Для Горшман, в отличие от Некрасова, раны, нанесенные тотальным уничтожением в недавнем прошлом, делают любую попытку нормального существования невозможной. Ее рассказ «Вилде хопн» («Дикий хмель») вошел в сборник «Дер койех фун лебн» («Сила жизни»), опубликованный в 1948 году – после этого года публикации на идише прекратились до 1959-го. Кузнец Нохем возвращается в родное белорусское местечко, при том что его родители, братья, сестры, жена и дети – все погибли. В местечке настолько пусто, что, когда он снимает сапоги, «шаги его босых ног отдавались в беззвучии» («ди трит фун зайне борвесе фис хобн апгехерт ин дер фаргливертхайт») [Gorshman 1948: 6]. Герой Некрасова не может отрешиться от воспоминаний; герой Горшман не способен вспомнить, он становится частью «беззвучия» настоящего – беззвучия, которое нарушают лишь крики пустых домов. Как и в «Свидетеле» Бергельсона, неодушевленные предметы начинают жить собственной жизнью: Нохем «с полной силой чувствовал, как кричат, обращаясь к нему, пустые дома евреев» («хот мит але койхес гефилт, ви цу им шрайен ди лейди-ке идише хайзер») [Gorshman 1948: 11–12]. Дома служат памятниками тем жизням, которых в них больше нет.

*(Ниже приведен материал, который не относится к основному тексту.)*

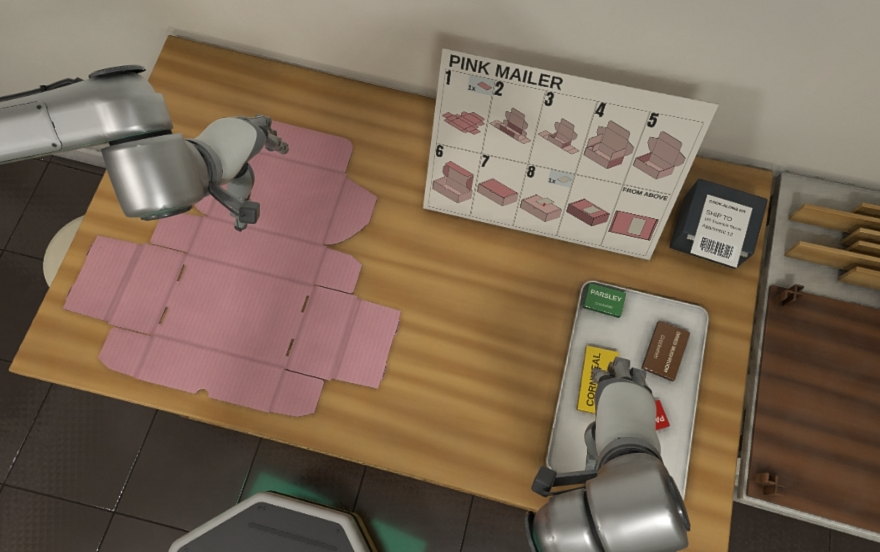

Герой ведет счет времени, отмеряя его цитатами из Книги Бытия: «И был вечер, и было утро: день второй»; «И был вечер, и было утро: день третий» («эс из гевен фри, эс из гевен овнт фун цвейтн тог, эс из гевен фри, эс из гевен овнт фун дритн тог») [Gorshman 1948: 9-10]. Время останавливается, а потом движется дальше, как в первую неделю творения; огромные масштабы невосполнимых потерь требуют нового творения. От прошлого осталась только девочка-еврейка, которая забредает в кузницу, где работает главный герой. Единственные произнесенные ею слова служат трагическим ответом на вопросы: «Ты чья?» («Ве-менс бисту») и «Как тебя зовут?» («Ви руфт мен дих»). Девочка отвечает: «Ничья» («Кейнемс») и «Некому» («Кейнем») [Gorshman 1948: 14]. К концу рассказа Нохем удочеряет ее и перестает считать дни: «и единственный уцелевший из семьи кузнецов дней больше не считал» («ун дер эйнцик геблибенер фун дер мишпохе шмидн хот мер ди меслесн нит гецейлт») [Gorshman 1948: 22]. Время возобновило свое обычное течение.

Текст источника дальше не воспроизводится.